Book collector synonym full#

The thesaurus — or to give it its full title, Roget’s Thesaurus of English Words and Phrases Classified and Arranged So as to Facilitate the Expression of Ideas and Assist in Literary Composition — was almost an afterthought.

Book collector synonym series#

He was also one of the first to observe that the retina sees a series of still images as a continuous picture — a discovery that led to the invention of the zoetrope, and eventually to motion pictures. He invented the log-log scale for the slide rule, wrote an influential book on natural history and contributed numerous articles to the Encyclopaedia Britannica.

book collector synonym

He trained as a doctor, and though his poor social skills kept him from being much of a clinician, he was greatly in demand as a lecturer in anatomy and physiology.

book collector synonym

Whatever else he was, Roget was immensely accomplished, even for an age when polymaths were far more common than they are now. Kendall argues, but simply an involuntary part of who he was. It seems likely, in other words, that his passion for lists — for order and for categories — was not so much a heroic defense mechanism, as Mr.

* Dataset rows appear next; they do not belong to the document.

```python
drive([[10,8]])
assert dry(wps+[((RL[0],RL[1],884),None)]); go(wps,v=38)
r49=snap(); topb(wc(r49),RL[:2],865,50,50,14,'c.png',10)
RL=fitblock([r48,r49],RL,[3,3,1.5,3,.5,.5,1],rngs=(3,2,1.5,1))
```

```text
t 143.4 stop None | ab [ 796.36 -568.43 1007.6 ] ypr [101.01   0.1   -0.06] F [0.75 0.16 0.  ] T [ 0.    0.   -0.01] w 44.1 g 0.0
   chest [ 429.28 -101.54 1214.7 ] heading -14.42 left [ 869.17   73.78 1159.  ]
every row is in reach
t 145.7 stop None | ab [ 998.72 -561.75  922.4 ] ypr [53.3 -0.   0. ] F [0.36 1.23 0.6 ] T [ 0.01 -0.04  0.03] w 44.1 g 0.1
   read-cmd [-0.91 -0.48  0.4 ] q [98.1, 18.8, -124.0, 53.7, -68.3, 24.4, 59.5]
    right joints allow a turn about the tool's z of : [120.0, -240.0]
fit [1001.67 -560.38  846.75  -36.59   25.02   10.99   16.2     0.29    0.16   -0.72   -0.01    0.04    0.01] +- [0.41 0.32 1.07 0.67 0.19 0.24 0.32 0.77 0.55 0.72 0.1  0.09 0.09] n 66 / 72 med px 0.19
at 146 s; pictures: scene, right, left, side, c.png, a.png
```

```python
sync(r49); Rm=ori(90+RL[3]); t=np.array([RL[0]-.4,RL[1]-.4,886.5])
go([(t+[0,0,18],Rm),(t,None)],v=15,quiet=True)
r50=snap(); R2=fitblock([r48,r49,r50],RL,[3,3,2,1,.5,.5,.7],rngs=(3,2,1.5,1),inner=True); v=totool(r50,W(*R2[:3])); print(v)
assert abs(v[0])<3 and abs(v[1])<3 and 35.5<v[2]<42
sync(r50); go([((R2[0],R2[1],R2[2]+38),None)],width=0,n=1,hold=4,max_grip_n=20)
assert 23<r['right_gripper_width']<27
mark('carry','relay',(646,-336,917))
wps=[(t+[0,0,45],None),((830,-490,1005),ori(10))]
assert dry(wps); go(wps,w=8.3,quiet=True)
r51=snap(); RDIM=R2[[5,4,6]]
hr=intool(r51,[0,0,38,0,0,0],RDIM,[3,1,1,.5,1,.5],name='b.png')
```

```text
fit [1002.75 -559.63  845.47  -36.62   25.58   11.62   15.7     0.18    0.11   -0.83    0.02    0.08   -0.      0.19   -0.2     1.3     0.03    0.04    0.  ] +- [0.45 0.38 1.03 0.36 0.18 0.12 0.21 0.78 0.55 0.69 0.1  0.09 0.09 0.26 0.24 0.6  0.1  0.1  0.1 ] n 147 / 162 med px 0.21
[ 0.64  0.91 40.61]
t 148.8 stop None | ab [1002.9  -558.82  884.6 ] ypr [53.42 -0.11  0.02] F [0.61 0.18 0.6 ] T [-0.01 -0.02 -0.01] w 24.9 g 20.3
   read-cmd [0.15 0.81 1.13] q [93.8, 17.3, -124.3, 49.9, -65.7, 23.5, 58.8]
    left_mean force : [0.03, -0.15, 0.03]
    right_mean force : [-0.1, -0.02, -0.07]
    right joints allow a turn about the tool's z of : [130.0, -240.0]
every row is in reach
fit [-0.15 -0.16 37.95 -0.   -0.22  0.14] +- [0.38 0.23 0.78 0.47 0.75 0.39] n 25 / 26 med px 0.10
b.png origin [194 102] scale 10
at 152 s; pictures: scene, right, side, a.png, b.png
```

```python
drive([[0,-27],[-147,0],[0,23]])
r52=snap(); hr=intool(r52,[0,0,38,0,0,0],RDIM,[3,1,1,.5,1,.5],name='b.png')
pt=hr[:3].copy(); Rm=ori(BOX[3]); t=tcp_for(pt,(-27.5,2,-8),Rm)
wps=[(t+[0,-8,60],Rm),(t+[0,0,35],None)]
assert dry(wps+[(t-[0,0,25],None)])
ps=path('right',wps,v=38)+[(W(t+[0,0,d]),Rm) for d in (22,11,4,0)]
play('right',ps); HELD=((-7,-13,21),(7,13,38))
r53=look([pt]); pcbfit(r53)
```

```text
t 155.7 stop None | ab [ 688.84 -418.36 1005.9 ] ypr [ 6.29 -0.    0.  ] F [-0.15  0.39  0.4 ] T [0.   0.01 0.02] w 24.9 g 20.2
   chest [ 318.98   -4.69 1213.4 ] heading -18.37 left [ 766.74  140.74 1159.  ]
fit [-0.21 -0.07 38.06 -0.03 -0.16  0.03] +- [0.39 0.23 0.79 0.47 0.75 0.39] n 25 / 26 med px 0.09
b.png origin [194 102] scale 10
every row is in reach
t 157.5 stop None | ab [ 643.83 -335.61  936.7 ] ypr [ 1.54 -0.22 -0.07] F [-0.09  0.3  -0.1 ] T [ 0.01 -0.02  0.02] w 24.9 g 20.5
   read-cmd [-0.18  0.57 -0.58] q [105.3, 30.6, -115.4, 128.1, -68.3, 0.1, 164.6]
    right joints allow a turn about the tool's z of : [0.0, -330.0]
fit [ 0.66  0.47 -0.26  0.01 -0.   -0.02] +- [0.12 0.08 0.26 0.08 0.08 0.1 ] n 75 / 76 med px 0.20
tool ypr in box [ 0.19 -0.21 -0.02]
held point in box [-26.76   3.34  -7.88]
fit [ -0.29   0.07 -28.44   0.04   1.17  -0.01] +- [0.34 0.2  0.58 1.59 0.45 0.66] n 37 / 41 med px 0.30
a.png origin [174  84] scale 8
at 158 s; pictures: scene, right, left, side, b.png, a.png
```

At an early age Roget began making lists — of deaths, of events, of interesting words — and as he grew older, he also classified his experience according to an odd binary scheme, so that people, for example, were either “ordinary” or “peculiar,” and landscapes were “beautiful” or “not beautiful.” He counted all the steps he took during the day, had a fetish about cleanliness and was socially inept, failing to pick up obvious emotional clues.Īt the very least he suffered from obsessive-compulsive disorder, but some of his behaviors also suggest that, were his condition diagnosed today, he might be classified as someone with high-functioning Asperger’s syndrome.